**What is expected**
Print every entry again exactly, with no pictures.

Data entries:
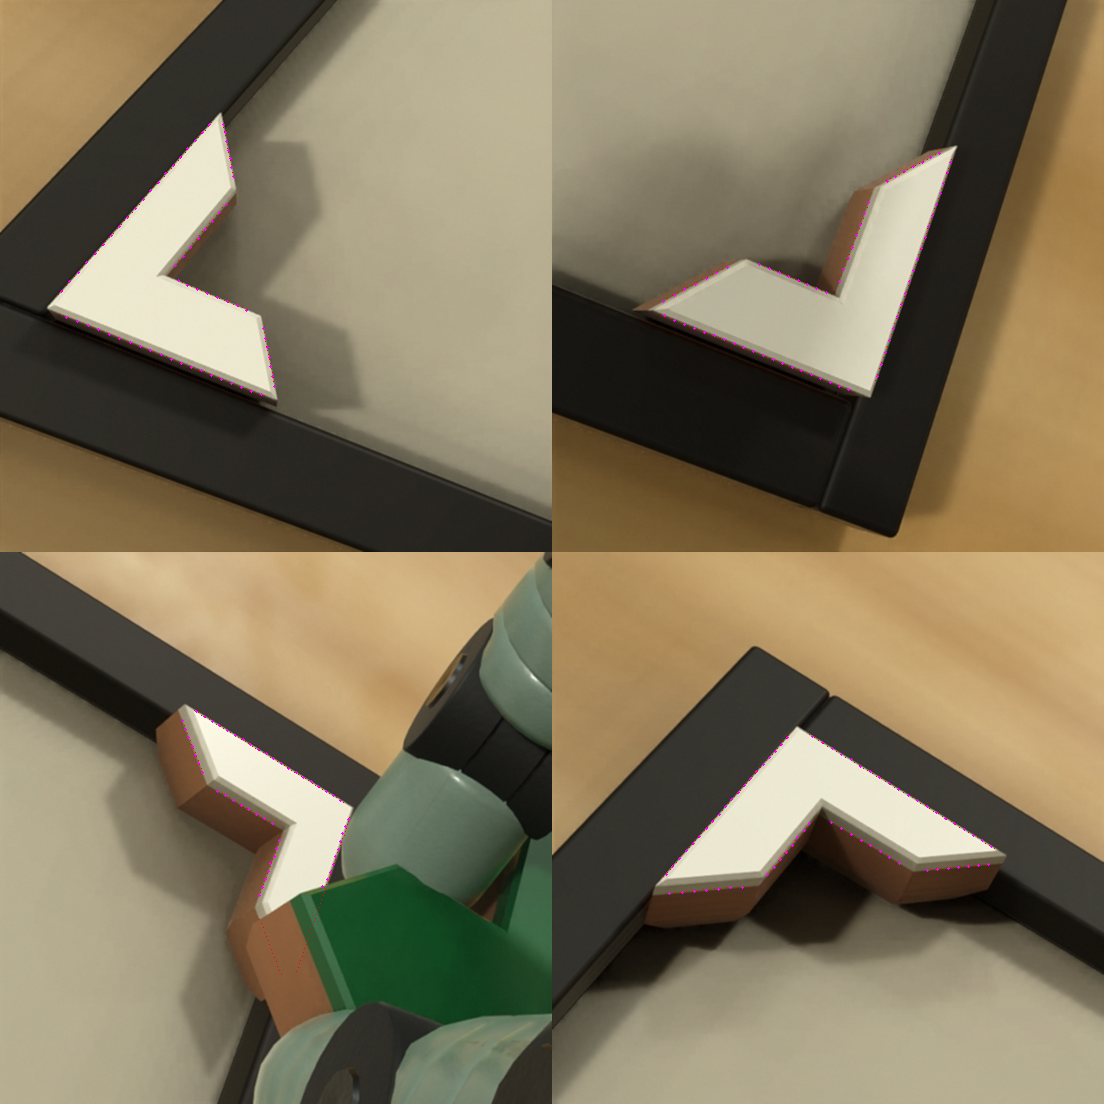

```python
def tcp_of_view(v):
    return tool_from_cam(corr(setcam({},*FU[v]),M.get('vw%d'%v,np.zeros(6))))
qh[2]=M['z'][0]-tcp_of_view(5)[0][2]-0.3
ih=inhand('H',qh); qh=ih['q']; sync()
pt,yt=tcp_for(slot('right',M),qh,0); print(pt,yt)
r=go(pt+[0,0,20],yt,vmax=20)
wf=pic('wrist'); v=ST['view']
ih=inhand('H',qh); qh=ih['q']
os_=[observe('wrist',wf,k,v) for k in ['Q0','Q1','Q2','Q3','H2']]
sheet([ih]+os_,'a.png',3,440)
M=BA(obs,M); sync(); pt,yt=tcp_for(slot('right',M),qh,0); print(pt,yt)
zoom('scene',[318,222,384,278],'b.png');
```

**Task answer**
```python
def tcp_of_view(v):
    return tool_from_cam(corr(setcam({},*FU[v]),M.get('vw%d'%v,np.zeros(6))))
qh[2]=M['z'][0]-tcp_of_view(5)[0][2]-0.3
ih=inhand('H',qh); qh=ih['q']; sync()
pt,yt=tcp_for(slot('right',M),qh,0); print(pt,yt)
r=go(pt+[0,0,20],yt,vmax=20)
wf=pic('wrist'); v=ST['view']
ih=inhand('H',qh); qh=ih['q']
os_=[observe('wrist',wf,k,v) for k in ['Q0','Q1','Q2','Q3','H2']]
sheet([ih]+os_,'a.png',3,440)
M=BA(obs,M); sync(); pt,yt=tcp_for(slot('right',M),qh,0); print(pt,yt)
zoom('scene',[318,222,384,278],'b.png');
```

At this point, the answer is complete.